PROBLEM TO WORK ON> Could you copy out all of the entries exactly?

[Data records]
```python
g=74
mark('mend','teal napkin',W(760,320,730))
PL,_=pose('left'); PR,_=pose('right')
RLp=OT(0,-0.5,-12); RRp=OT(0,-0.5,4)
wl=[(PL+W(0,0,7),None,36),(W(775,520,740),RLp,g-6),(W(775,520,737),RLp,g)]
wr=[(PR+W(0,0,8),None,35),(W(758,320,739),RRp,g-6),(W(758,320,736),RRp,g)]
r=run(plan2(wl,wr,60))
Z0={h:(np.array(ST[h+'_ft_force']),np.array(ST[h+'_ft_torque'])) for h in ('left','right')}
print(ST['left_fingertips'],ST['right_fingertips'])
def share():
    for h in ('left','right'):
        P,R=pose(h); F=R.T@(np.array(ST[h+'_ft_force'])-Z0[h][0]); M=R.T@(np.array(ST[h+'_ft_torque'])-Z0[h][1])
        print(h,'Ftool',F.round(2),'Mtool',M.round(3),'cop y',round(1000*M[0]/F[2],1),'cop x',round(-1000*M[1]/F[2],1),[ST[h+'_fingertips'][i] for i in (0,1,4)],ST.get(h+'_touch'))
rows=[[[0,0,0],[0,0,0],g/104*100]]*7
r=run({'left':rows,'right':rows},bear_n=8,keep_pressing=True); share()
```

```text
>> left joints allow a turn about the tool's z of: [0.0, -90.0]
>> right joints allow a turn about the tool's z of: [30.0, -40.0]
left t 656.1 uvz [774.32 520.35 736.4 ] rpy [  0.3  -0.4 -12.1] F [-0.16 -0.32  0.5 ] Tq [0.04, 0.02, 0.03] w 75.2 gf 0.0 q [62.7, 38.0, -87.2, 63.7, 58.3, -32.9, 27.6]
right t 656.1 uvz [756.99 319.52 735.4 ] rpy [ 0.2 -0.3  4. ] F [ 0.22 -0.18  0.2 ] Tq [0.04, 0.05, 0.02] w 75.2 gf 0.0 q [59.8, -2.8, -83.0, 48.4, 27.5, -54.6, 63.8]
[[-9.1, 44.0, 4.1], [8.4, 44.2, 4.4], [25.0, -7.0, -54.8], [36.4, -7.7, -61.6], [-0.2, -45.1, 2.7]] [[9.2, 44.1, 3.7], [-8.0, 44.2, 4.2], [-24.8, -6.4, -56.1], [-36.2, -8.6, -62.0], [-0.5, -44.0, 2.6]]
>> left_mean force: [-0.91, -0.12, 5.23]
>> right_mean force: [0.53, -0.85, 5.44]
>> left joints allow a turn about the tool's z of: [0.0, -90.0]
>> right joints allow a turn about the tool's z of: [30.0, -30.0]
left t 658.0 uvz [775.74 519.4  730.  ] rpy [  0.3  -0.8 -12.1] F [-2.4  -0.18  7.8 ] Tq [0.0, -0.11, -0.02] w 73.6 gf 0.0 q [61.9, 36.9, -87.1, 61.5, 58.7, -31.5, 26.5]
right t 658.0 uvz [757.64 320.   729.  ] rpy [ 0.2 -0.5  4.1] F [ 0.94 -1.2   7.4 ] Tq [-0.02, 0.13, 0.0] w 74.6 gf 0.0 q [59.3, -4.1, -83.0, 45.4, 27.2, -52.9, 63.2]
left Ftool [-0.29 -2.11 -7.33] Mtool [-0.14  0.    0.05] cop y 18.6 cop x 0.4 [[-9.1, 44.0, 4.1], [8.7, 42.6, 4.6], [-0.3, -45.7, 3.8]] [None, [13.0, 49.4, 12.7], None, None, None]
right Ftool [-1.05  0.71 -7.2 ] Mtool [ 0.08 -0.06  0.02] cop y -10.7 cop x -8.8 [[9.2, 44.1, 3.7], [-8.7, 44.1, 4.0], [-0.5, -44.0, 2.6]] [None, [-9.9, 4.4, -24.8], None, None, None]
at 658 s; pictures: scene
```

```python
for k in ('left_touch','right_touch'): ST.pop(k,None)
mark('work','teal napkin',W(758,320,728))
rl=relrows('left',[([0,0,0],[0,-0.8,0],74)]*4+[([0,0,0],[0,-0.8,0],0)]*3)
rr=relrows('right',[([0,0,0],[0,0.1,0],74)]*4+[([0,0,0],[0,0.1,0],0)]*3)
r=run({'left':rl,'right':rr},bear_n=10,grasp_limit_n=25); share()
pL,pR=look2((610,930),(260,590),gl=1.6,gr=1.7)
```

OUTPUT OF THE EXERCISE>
```python
g=74
mark('mend','teal napkin',W(760,320,730))
PL,_=pose('left'); PR,_=pose('right')
RLp=OT(0,-0.5,-12); RRp=OT(0,-0.5,4)
wl=[(PL+W(0,0,7),None,36),(W(775,520,740),RLp,g-6),(W(775,520,737),RLp,g)]
wr=[(PR+W(0,0,8),None,35),(W(758,320,739),RRp,g-6),(W(758,320,736),RRp,g)]
r=run(plan2(wl,wr,60))
Z0={h:(np.array(ST[h+'_ft_force']),np.array(ST[h+'_ft_torque'])) for h in ('left','right')}
print(ST['left_fingertips'],ST['right_fingertips'])
def share():
    for h in ('left','right'):
        P,R=pose(h); F=R.T@(np.array(ST[h+'_ft_force'])-Z0[h][0]); M=R.T@(np.array(ST[h+'_ft_torque'])-Z0[h][1])
        print(h,'Ftool',F.round(2),'Mtool',M.round(3),'cop y',round(1000*M[0]/F[2],1),'cop x',round(-1000*M[1]/F[2],1),[ST[h+'_fingertips'][i] for i in (0,1,4)],ST.get(h+'_touch'))
rows=[[[0,0,0],[0,0,0],g/104*100]]*7
r=run({'left':rows,'right':rows},bear_n=8,keep_pressing=True); share()
```

```text
>> left joints allow a turn about the tool's z of: [0.0, -90.0]
>> right joints allow a turn about the tool's z of: [30.0, -40.0]
left t 656.1 uvz [774.32 520.35 736.4 ] rpy [  0.3  -0.4 -12.1] F [-0.16 -0.32  0.5 ] Tq [0.04, 0.02, 0.03] w 75.2 gf 0.0 q [62.7, 38.0, -87.2, 63.7, 58.3, -32.9, 27.6]
right t 656.1 uvz [756.99 319.52 735.4 ] rpy [ 0.2 -0.3  4. ] F [ 0.22 -0.18  0.2 ] Tq [0.04, 0.05, 0.02] w 75.2 gf 0.0 q [59.8, -2.8, -83.0, 48.4, 27.5, -54.6, 63.8]
[[-9.1, 44.0, 4.1], [8.4, 44.2, 4.4], [25.0, -7.0, -54.8], [36.4, -7.7, -61.6], [-0.2, -45.1, 2.7]] [[9.2, 44.1, 3.7], [-8.0, 44.2, 4.2], [-24.8, -6.4, -56.1], [-36.2, -8.6, -62.0], [-0.5, -44.0, 2.6]]
>> left_mean force: [-0.91, -0.12, 5.23]
>> right_mean force: [0.53, -0.85, 5.44]
>> left joints allow a turn about the tool's z of: [0.0, -90.0]
>> right joints allow a turn about the tool's z of: [30.0, -30.0]
left t 658.0 uvz [775.74 519.4  730.  ] rpy [  0.3  -0.8 -12.1] F [-2.4  -0.18  7.8 ] Tq [0.0, -0.11, -0.02] w 73.6 gf 0.0 q [61.9, 36.9, -87.1, 61.5, 58.7, -31.5, 26.5]
right t 658.0 uvz [757.64 320.   729.  ] rpy [ 0.2 -0.5  4.1] F [ 0.94 -1.2   7.4 ] Tq [-0.02, 0.13, 0.0] w 74.6 gf 0.0 q [59.3, -4.1, -83.0, 45.4, 27.2, -52.9, 63.2]
left Ftool [-0.29 -2.11 -7.33] Mtool [-0.14  0.    0.05] cop y 18.6 cop x 0.4 [[-9.1, 44.0, 4.1], [8.7, 42.6, 4.6], [-0.3, -45.7, 3.8]] [None, [13.0, 49.4, 12.7], None, None, None]
right Ftool [-1.05  0.71 -7.2 ] Mtool [ 0.08 -0.06  0.02] cop y -10.7 cop x -8.8 [[9.2, 44.1, 3.7], [-8.7, 44.1, 4.0], [-0.5, -44.0, 2.6]] [None, [-9.9, 4.4, -24.8], None, None, None]
at 658 s; pictures: scene
```

```python
for k in ('left_touch','right_touch'): ST.pop(k,None)
mark('work','teal napkin',W(758,320,728))
rl=relrows('left',[([0,0,0],[0,-0.8,0],74)]*4+[([0,0,0],[0,-0.8,0],0)]*3)
rr=relrows('right',[([0,0,0],[0,0.1,0],74)]*4+[([0,0,0],[0,0.1,0],0)]*3)
r=run({'left':rl,'right':rr},bear_n=10,grasp_limit_n=25); share()
pL,pR=look2((610,930),(260,590),gl=1.6,gr=1.7)
```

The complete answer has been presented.